Sugar Cravings Increase
The IF diet does have some down sides. Sara Gottfried, a doctor and author of The Hormone Reset Diet, worries that it can trigger sugar cravings—and binges. I found that I was craving more sugary foods, as I often do when I’m really hungry, due to my low blood sugar levels. I found myself indulging more than usual and telling myself that it would all even out because I was spending so many hours not eating. Susan Roberts, a professor of nutrition at Tufts University, says, "It's risky to tell overweight people to eat what they want every other day, because they could actually gain weight. And, in my practice, very few people are interested in trying it. It could wreak havoc on your life."
Oy - the Headaches
I found I was getting a headache every afternoon around 2pm that would not go away. Doing a bit of research online, I found that headaches are a common occurrence during fasting. Many folks complain of mild headaches every now and then, while others, like me, experience them daily. Drinking enough water helps relieve the headaches in some cases but for me, that didn’t help. The headaches were one of the things that caused me to stop fasting and the first day I ate breakfast, no more headaches. I think my sensitivity to low blood sugar is probably to blame. If you’re someone who becomes weak and cranky when your blood sugar is low, then the IF diet may cause headaches and may not be for you.
I Didn’t Lose Weight
The clincher in stopping the diet, in addition to the headaches, was that I wasn’t losing weight. Now, I didn’t couple the fasting with better eating habits and because of the increased hunger and sugar cravings, I think I was actually eating a worse diet than I normally do. The good news is that even though I was eating a worse diet, I didn’t gain weight.

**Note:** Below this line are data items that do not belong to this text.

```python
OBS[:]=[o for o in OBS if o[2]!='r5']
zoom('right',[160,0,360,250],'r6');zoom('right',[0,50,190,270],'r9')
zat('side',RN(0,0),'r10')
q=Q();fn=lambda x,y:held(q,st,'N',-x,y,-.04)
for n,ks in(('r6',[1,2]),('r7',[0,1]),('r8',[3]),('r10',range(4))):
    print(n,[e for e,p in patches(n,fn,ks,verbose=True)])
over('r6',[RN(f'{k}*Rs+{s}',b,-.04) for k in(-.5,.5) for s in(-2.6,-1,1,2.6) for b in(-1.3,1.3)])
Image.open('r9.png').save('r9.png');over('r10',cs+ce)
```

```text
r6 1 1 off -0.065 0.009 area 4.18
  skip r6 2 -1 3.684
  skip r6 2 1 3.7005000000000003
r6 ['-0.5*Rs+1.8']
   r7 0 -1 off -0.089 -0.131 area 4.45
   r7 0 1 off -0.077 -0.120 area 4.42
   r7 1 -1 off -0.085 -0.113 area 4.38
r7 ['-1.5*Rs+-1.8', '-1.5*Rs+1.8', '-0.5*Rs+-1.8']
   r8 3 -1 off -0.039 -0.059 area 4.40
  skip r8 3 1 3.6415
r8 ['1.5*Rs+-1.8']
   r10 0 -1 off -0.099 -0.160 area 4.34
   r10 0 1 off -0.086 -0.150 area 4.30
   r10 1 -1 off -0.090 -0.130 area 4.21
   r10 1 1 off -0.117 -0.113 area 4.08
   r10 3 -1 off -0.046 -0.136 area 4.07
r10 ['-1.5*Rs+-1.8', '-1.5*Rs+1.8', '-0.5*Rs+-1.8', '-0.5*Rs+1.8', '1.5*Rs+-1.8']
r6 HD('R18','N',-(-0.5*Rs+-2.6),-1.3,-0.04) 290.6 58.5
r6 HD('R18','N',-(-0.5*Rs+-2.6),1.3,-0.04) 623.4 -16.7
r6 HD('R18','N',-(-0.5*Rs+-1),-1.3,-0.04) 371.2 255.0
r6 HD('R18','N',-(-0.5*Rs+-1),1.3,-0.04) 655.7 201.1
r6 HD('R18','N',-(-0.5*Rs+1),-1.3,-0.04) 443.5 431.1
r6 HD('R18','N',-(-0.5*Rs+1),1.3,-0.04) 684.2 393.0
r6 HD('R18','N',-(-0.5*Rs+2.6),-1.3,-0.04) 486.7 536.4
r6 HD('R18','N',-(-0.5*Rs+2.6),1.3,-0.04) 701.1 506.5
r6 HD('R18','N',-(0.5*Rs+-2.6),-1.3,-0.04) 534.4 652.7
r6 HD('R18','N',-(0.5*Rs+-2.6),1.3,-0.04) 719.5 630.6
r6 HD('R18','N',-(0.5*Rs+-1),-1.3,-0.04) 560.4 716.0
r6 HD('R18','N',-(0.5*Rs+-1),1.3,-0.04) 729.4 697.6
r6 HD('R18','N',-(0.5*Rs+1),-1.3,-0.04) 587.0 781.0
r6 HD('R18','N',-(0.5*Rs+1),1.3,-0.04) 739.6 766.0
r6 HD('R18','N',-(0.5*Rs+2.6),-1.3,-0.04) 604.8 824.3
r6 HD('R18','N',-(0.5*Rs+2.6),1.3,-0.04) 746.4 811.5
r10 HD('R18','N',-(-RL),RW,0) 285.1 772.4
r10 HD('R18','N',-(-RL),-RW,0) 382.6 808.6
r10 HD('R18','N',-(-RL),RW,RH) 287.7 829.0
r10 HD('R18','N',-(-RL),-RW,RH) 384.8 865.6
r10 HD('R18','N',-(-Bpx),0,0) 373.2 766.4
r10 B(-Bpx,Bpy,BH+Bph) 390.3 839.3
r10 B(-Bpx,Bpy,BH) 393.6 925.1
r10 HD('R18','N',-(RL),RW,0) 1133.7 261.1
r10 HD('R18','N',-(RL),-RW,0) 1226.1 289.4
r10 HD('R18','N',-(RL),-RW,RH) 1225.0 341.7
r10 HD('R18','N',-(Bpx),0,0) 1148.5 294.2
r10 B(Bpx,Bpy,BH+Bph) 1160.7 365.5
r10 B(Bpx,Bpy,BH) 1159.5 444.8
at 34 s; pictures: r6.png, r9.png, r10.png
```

I think that if you’re someone who is not ruled by your blood sugar levels, if you eat healthy during the hours you are allowed to eat, and if you drink plenty of water, Intermittent Fasting probably will work for you. For me, I’m back to what has worked for me in the past: a ketogenic diet for about a month then maintain a healthy Mediterranean Diet. I’ll explore the benefits of the Mediterranean Diet in my next blog post, next month.